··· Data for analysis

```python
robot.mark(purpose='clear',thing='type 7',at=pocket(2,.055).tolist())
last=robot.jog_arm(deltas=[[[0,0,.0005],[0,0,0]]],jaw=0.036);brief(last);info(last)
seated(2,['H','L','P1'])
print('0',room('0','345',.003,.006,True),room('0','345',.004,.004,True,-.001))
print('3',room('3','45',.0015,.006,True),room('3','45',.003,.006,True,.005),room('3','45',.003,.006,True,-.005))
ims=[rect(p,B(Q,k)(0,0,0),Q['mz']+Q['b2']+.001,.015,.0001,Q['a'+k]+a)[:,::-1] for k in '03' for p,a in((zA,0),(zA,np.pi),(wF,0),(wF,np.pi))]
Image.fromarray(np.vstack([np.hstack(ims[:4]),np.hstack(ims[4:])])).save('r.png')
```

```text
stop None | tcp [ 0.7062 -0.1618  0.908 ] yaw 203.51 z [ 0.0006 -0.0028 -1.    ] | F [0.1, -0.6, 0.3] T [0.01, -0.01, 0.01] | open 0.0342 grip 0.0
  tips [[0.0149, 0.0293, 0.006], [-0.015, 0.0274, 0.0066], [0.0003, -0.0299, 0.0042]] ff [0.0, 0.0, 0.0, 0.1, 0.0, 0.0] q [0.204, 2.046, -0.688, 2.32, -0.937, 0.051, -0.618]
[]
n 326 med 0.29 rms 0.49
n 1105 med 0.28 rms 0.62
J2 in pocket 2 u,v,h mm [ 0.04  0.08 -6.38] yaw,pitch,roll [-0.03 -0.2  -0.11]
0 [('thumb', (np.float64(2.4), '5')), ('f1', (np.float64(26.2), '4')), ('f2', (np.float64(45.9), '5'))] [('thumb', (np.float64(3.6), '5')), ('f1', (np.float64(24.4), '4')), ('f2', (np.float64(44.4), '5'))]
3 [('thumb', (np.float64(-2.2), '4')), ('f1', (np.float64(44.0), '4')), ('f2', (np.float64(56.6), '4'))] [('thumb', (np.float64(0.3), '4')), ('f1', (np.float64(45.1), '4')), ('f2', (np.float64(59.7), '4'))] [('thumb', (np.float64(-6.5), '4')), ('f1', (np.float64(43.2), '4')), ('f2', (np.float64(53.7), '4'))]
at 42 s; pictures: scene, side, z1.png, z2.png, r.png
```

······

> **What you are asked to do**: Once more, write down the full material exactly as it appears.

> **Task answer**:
```python
robot.mark(purpose='clear',thing='type 7',at=pocket(2,.055).tolist())
last=robot.jog_arm(deltas=[[[0,0,.0005],[0,0,0]]],jaw=0.036);brief(last);info(last)
seated(2,['H','L','P1'])
print('0',room('0','345',.003,.006,True),room('0','345',.004,.004,True,-.001))
print('3',room('3','45',.0015,.006,True),room('3','45',.003,.006,True,.005),room('3','45',.003,.006,True,-.005))
ims=[rect(p,B(Q,k)(0,0,0),Q['mz']+Q['b2']+.001,.015,.0001,Q['a'+k]+a)[:,::-1] for k in '03' for p,a in((zA,0),(zA,np.pi),(wF,0),(wF,np.pi))]
Image.fromarray(np.vstack([np.hstack(ims[:4]),np.hstack(ims[4:])])).save('r.png')
```

```text
stop None | tcp [ 0.7062 -0.1618  0.908 ] yaw 203.51 z [ 0.0006 -0.0028 -1.    ] | F [0.1, -0.6, 0.3] T [0.01, -0.01, 0.01] | open 0.0342 grip 0.0
  tips [[0.0149, 0.0293, 0.006], [-0.015, 0.0274, 0.0066], [0.0003, -0.0299, 0.0042]] ff [0.0, 0.0, 0.0, 0.1, 0.0, 0.0] q [0.204, 2.046, -0.688, 2.32, -0.937, 0.051, -0.618]
[]
n 326 med 0.29 rms 0.49
n 1105 med 0.28 rms 0.62
J2 in pocket 2 u,v,h mm [ 0.04  0.08 -6.38] yaw,pitch,roll [-0.03 -0.2  -0.11]
0 [('thumb', (np.float64(2.4), '5')), ('f1', (np.float64(26.2), '4')), ('f2', (np.float64(45.9), '5'))] [('thumb', (np.float64(3.6), '5')), ('f1', (np.float64(24.4), '4')), ('f2', (np.float64(44.4), '5'))]
3 [('thumb', (np.float64(-2.2), '4')), ('f1', (np.float64(44.0), '4')), ('f2', (np.float64(56.6), '4'))] [('thumb', (np.float64(0.3), '4')), ('f1', (np.float64(45.1), '4')), ('f2', (np.float64(59.7), '4'))] [('thumb', (np.float64(-6.5), '4')), ('f1', (np.float64(43.2), '4')), ('f2', (np.float64(53.7), '4'))]
at 42 s; pictures: scene, side, z1.png, z2.png, r.png
```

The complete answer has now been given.